Marketing NFL Uncategorized

Kaepernick not the first back-up or cause focused best-selling jersey

Colin Kaepernick has one of the highest selling jerseys in the NFL. Those sales are more about the message than the player.

Colin Kaepernick’s jersey sales have jumped to the top of the league since he made his protest by not standing for the National Anthem. Since the initial backlash, more players and fans have come out in support of Kaepernick’s stance. Now some public opinion has started to swing, and to his credit. Kaepernick will donate the proceeds from his jersey sales to charity — which helps further the thought that this is more than just about Colin Kaepernick. While some people may be shocked Kaep’s jerseys are flying off the shelves, this is not the first time that a back-up or someone who represents a cause has had high jersey sales.

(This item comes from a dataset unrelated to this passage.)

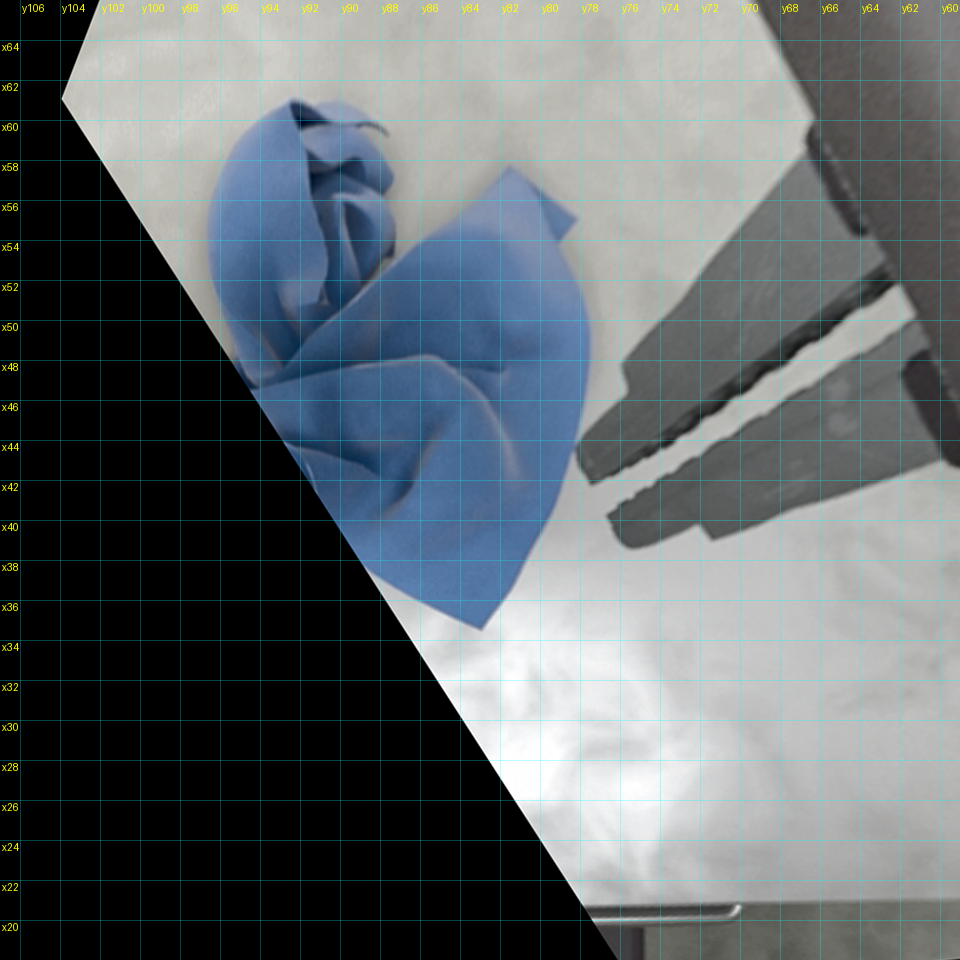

As of now, Kaepernick is listed as the second QB on the Niners depth chart behind Blaine Gabbert. Back-ups normally don’t sell jerseys, but Kaepernick has had some previous success on the field. It wouldn’t be a surprise to see him get a start if Gabbert — a historically mediocre NFL QB — struggles. There’s another QB who was a career back-up — or training camp cut — who had a high selling jersey. He just happens to be trying to play baseball now. Tim Tebow played for the Broncos, Jets, Eagles, and Patriots. In the case of the Eagles and Patriots he didn’t even make the team. His jerseys still sold. This was more about the cult of Tebow than anything else. He did have a playoff win in Denver, but he was a back-up on the Jets and Tebow jerseys still flew off the shelves.

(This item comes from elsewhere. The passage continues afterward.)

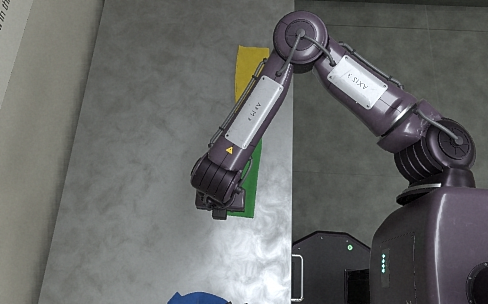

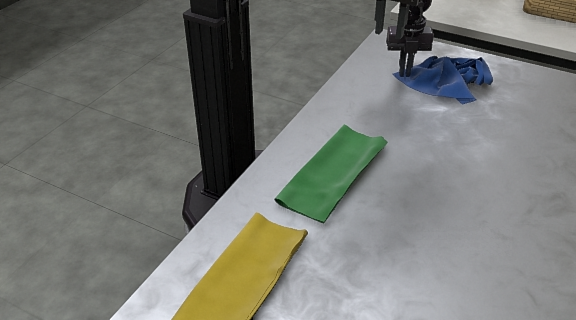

In terms of cause focused jerseys sales, Kaepernick isn’t alone there either. Michael Sam — the first openly gay player drafted in the NFL — didn’t even make the Rams when he was drafted in the seventh round of the 2014 NFL Draft. Sam didn’t even play a single down and he was still in the top-ten of jersey sales bolstered by support of the LGBTQ community.

On the other end of the Kaepernick spectrum, Pat Tillman — the Cardinals safety who retired to joined the armed services after 9/11 — still has a jersey sold at NFL.com. Tillman jersey’s never reached the level of Sam or Kaepernick, but fans who bought Tillman’s No. 40 are probably doing so as a dedication to the man and his sacrifice giving up his career to defend his country.

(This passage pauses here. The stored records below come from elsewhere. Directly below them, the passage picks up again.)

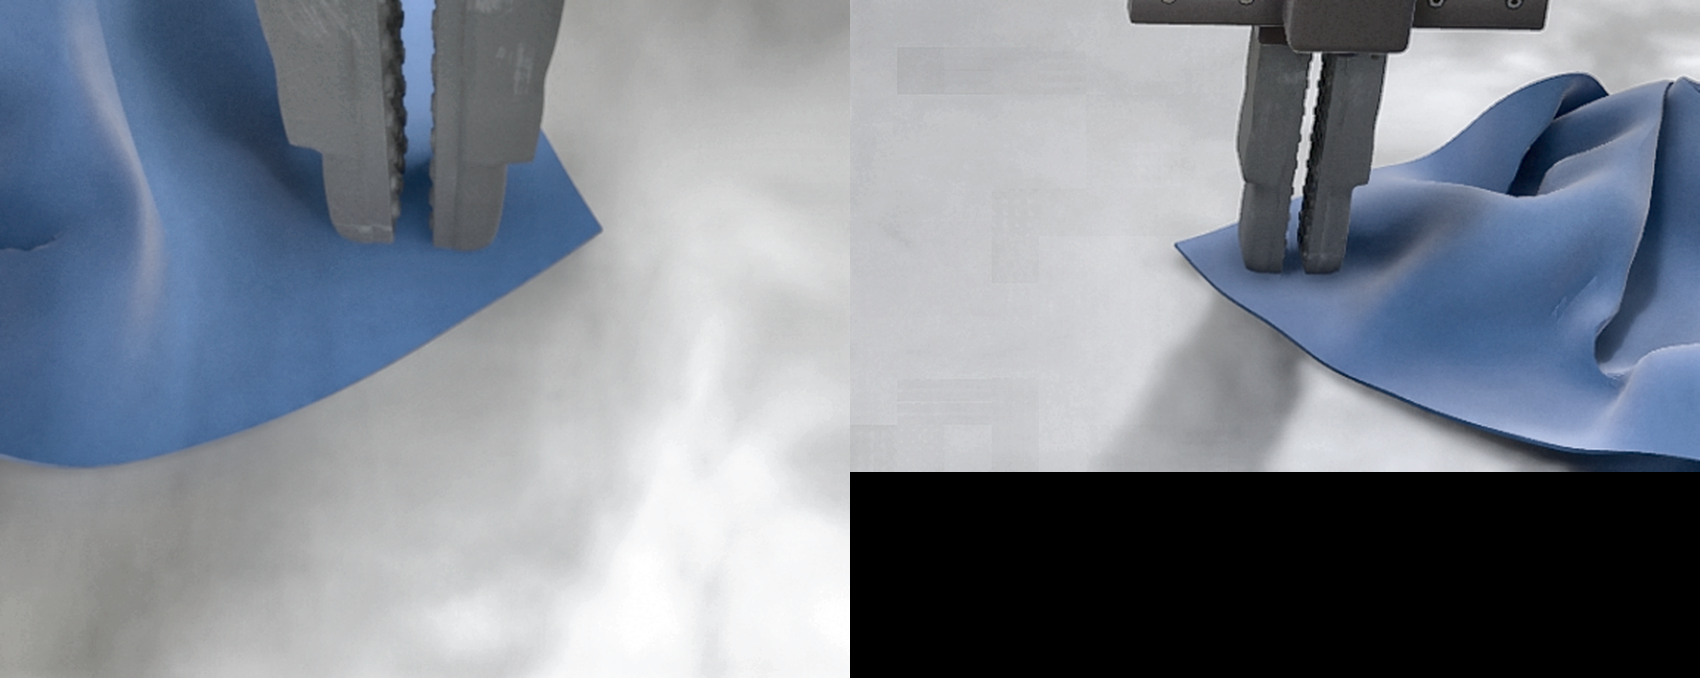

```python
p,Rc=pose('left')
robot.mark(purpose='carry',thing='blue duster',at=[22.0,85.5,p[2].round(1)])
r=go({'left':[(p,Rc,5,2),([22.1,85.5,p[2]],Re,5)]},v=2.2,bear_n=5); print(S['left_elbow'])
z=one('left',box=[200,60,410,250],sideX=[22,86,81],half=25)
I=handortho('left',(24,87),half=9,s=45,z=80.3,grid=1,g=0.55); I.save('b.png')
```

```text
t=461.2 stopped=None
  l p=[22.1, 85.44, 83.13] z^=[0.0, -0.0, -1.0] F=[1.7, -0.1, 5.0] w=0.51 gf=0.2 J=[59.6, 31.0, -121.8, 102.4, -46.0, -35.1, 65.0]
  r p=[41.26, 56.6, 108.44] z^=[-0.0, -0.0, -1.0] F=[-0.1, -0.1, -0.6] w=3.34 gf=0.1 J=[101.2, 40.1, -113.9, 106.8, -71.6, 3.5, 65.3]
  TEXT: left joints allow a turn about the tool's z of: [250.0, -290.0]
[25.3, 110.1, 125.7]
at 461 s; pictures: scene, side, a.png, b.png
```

Buying a Kaepernick, Sam or Tillman jersey is more about supporting the cause of the player than the player directly. The jerseys stand for something more than just the team or person on the field. Cause marketing is everywhere and in this case the jersey can represent the movement. It’s probably safe to say if someone is buying a Kaepernick Niners No. 7 jersey, it means a lot more than just liking Colin Kaepernick the player. The NFL uses cause marketing when it has pink jerseys in support of breast cancer research or camouflage gear in support of the armed forces. Kaep’s jersey isn’t selling because of Kaep. It is selling because his message has resonated with a group of Americans.